On the other hand, when we’ve been through a bull-run as world markets generally have since last August, then commentators seem to do the opposite and call the market higher still. Meanwhile, as a private investor, you may be thinking the opposite on nothing more complicated than “the market has risen a lot, so it’s inevitably due for a fall” basis.
One potential way around these bull versus bear problems for the private investor is through dollar cost averaging, so what is this exactly and how do you go about it?
Well dollar cost averaging is a potentially useful investment strategy that can be used to iron out the market’s inevitable peaks and troughs. It also helps take the emotion out of your decisions. Simply put, dollar cost averaging is a form of investing whereby you invest equal amounts of money at regular intervals over specific periods of time or ad-infinitum.

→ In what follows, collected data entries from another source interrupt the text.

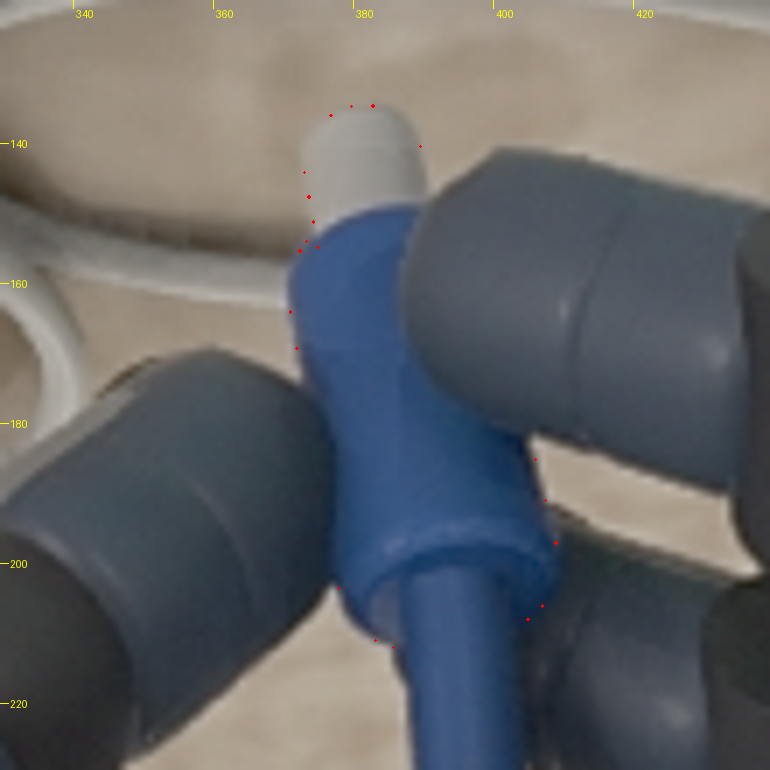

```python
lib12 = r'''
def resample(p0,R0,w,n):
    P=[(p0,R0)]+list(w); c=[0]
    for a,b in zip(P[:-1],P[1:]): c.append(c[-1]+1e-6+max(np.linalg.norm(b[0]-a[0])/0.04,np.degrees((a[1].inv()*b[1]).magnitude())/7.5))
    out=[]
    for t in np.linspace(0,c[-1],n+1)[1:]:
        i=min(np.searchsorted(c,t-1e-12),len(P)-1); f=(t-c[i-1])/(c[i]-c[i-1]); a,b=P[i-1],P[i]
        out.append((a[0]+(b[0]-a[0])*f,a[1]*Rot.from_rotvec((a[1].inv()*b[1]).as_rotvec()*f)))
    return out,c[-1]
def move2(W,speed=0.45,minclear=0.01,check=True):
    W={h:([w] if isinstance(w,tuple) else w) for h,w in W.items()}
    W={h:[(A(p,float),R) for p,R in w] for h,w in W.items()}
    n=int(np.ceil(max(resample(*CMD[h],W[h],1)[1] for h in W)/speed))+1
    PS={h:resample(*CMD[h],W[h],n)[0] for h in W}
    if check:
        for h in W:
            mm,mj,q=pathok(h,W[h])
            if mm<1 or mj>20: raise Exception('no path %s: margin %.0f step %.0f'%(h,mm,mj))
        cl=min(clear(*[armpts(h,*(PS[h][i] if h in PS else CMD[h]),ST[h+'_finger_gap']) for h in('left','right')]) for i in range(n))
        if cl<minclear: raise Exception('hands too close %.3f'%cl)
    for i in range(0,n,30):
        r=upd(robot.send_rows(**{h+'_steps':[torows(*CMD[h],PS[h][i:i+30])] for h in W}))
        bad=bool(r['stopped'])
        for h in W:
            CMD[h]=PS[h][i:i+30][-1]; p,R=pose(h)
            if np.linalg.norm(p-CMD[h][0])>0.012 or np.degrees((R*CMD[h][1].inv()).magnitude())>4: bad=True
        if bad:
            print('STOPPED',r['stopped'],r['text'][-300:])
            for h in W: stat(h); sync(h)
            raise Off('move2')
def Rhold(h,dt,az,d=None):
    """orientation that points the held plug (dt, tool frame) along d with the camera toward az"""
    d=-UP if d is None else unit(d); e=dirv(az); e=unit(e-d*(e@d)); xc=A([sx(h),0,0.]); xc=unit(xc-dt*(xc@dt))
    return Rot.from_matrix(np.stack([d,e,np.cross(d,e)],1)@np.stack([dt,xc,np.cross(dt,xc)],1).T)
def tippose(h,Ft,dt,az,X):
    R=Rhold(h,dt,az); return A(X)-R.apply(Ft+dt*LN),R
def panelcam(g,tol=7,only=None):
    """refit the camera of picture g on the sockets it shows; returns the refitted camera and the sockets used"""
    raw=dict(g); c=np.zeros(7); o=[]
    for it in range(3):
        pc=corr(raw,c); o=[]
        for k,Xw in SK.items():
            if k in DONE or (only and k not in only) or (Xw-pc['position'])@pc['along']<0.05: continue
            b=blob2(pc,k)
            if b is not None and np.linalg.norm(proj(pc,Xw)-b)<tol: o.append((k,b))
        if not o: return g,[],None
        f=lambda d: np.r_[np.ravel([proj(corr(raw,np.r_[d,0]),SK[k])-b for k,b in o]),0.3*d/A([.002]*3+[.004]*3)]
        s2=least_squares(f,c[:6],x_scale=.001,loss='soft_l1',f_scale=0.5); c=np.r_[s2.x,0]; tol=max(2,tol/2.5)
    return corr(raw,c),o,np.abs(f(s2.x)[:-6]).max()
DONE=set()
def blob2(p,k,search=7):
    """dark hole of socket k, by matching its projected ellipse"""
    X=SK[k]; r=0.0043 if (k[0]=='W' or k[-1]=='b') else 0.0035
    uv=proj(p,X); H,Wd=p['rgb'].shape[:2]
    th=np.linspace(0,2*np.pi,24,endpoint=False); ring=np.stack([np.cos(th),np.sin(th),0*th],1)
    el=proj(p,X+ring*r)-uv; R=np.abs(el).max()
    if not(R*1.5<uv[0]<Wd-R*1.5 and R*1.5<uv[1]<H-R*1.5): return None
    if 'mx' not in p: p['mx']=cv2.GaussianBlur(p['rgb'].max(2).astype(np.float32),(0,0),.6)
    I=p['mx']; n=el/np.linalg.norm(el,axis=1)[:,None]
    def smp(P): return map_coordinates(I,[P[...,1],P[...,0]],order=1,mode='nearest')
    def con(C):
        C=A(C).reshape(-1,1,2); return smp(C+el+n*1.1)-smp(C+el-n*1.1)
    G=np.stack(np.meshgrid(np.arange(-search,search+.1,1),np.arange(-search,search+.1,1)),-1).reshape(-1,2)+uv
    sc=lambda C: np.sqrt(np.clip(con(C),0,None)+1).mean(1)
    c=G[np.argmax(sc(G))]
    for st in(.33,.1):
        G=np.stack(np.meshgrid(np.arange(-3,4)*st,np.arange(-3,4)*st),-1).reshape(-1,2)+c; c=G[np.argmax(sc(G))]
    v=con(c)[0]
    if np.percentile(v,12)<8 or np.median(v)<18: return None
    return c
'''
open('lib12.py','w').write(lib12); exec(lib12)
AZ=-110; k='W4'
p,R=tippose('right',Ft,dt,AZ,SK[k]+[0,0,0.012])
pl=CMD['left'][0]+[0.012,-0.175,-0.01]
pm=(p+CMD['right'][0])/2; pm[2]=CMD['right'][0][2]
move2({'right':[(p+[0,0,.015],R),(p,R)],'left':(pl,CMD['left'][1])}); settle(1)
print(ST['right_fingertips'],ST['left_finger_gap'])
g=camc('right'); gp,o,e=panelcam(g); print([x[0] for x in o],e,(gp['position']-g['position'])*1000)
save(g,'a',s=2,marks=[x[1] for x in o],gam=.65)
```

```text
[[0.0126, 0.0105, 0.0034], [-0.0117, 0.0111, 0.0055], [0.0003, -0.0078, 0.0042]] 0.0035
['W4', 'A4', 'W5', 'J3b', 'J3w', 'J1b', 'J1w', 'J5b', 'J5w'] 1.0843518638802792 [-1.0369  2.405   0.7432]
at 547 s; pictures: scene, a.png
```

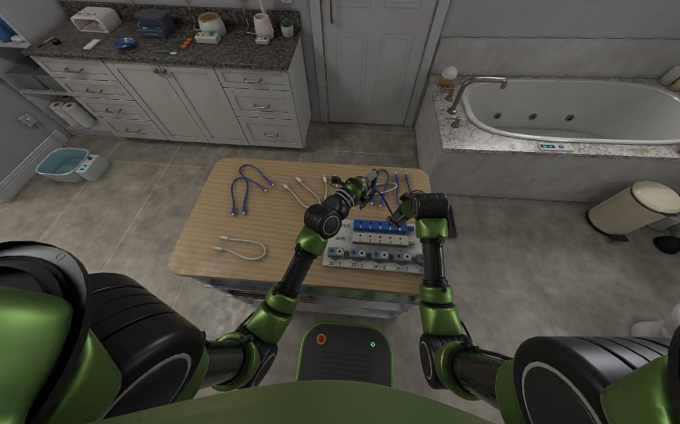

The theory is that you inevitably buy more shares in something when the market is down thereby lowering the total average cost per share of your investment, and gaining from a lower overall cost for the shares you’ve purchased over a long period of time.
In other words, a dollar cost averaging strategy is a kind of admission that none of us ever knows what the market is going to do next – so when it’s down, it’s always going to recover and you’re always going to be buying more units of something on the severest of dips. So it has a lot of merit.
But there are disadvantages. If, for example, you have cash to spare in the middle of a major market slump and you’re felling brave enough to invest it – then strict adherence to a dollar cost averaging strategy precludes you from doing just that.
But perhaps the main disadvantage is in choosing the investment itself. This is, of course, a matter for personal choice and if you aren’t confident in deciding where to invest, then a financial advisor is best-placed to help you spread your investment risk in accordance with your investing objectives and timescales. In this way, dollar cost averaging can be a real boon to the hands-off long-term investors amongst us who haven’t really got the time and/or the inclination and knowledge to be watching the market every day of our lives.
If you’re a real market watcher, though, it can still be a good strategy in ironing out the peaks and troughs and forcing oneself to buy more of our favourite stocks come market rain or shine. This can be great self-discipline in taking the emotion out of things and you will, inevitably, buy more at the lowest points. Whether you’re feeling confident enough to buy more still is up to you – but that isn’t exactly the point of dollar cost averaging.